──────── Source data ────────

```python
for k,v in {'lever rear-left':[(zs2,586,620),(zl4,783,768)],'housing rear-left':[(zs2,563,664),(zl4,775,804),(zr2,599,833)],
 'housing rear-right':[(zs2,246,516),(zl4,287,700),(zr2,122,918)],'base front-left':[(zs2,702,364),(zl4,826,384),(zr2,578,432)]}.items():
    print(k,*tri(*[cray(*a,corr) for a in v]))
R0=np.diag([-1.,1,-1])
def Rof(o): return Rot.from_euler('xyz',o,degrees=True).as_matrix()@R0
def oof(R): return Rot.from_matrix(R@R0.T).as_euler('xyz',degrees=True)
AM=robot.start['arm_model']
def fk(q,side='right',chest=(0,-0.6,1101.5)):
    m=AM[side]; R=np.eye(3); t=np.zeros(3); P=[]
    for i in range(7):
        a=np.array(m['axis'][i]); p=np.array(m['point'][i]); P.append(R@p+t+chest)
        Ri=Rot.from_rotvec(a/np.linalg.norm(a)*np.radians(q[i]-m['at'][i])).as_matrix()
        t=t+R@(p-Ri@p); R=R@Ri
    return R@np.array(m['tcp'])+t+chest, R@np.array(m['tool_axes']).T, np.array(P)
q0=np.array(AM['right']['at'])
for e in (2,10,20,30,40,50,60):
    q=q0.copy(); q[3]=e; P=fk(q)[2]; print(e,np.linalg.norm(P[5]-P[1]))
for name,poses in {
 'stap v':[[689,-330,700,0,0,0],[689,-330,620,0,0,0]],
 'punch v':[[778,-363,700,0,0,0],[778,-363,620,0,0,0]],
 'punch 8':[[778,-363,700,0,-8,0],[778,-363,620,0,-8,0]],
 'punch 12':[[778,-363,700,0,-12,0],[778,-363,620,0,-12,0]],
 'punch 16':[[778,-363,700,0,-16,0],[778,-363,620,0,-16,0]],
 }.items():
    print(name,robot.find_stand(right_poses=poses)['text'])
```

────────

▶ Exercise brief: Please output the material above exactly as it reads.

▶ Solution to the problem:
```python
for k,v in {'lever rear-left':[(zs2,586,620),(zl4,783,768)],'housing rear-left':[(zs2,563,664),(zl4,775,804),(zr2,599,833)],
 'housing rear-right':[(zs2,246,516),(zl4,287,700),(zr2,122,918)],'base front-left':[(zs2,702,364),(zl4,826,384),(zr2,578,432)]}.items():
    print(k,*tri(*[cray(*a,corr) for a in v]))
R0=np.diag([-1.,1,-1])
def Rof(o): return Rot.from_euler('xyz',o,degrees=True).as_matrix()@R0
def oof(R): return Rot.from_matrix(R@R0.T).as_euler('xyz',degrees=True)
AM=robot.start['arm_model']
def fk(q,side='right',chest=(0,-0.6,1101.5)):
    m=AM[side]; R=np.eye(3); t=np.zeros(3); P=[]
    for i in range(7):
        a=np.array(m['axis'][i]); p=np.array(m['point'][i]); P.append(R@p+t+chest)
        Ri=Rot.from_rotvec(a/np.linalg.norm(a)*np.radians(q[i]-m['at'][i])).as_matrix()
        t=t+R@(p-Ri@p); R=R@Ri
    return R@np.array(m['tcp'])+t+chest, R@np.array(m['tool_axes']).T, np.array(P)
q0=np.array(AM['right']['at'])
for e in (2,10,20,30,40,50,60):
    q=q0.copy(); q[3]=e; P=fk(q)[2]; print(e,np.linalg.norm(P[5]-P[1]))
for name,poses in {
 'stap v':[[689,-330,700,0,0,0],[689,-330,620,0,0,0]],
 'punch v':[[778,-363,700,0,0,0],[778,-363,620,0,0,0]],
 'punch 8':[[778,-363,700,0,-8,0],[778,-363,620,0,-8,0]],
 'punch 12':[[778,-363,700,0,-12,0],[778,-363,620,0,-12,0]],
 'punch 16':[[778,-363,700,0,-16,0],[778,-363,620,0,-16,0]],
 }.items():
    print(name,robot.find_stand(right_poses=poses)['text'])
```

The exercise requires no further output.